Christians need to recover an “authentic biblical patriarchy” to save families from encroaching feminism, a Southern Baptist theologian argued before the Evangelical Theological Society in mid-November.

Russell Moore, theology dean and academic vice president at Southern Baptist Theological Seminary in Louisville, Ky., laid out what he called a “disturbingly counter-cultural and yet strikingly biblical” claim: “Christianity is undergirded by a vision of patriarchy.”

That is important, Moore said, in countering the arguments of evangelicals who accept male headship in theory but in practice make decisions in the home through negotiation, mutual submission and consensus.

“That’s what our forefathers would have called ‘feminism’–and our foremothers, too,” he said.
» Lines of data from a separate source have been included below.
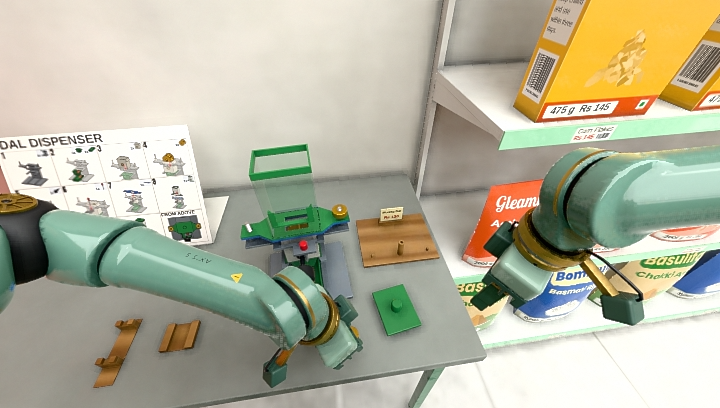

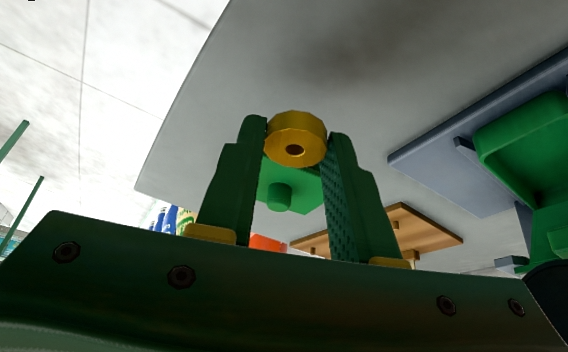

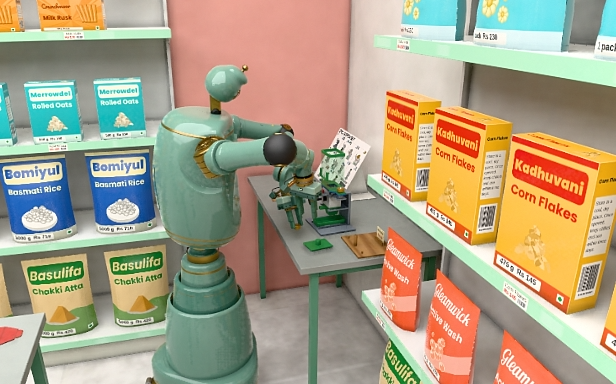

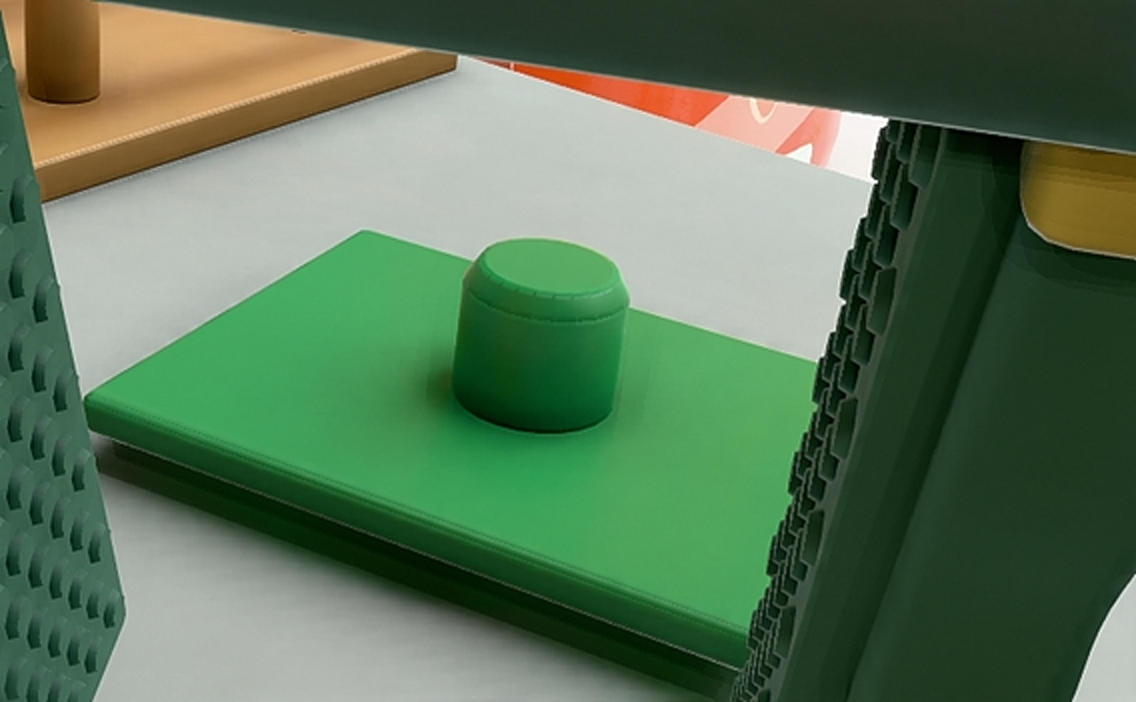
Moore said the 1998 family statement in the Baptist Faith & Message establishing male headship and calling on wives to “submit graciously” to their husbands expresses a vast consensus of evangelicals, but the faith statement could just have easily affirmed “mutual submission” between marriage partners and still fit evangelical views.

That is due in part, he said, to a “thoroughly feminized grassroots” theology that is “bubbling up” in academic and denominational life.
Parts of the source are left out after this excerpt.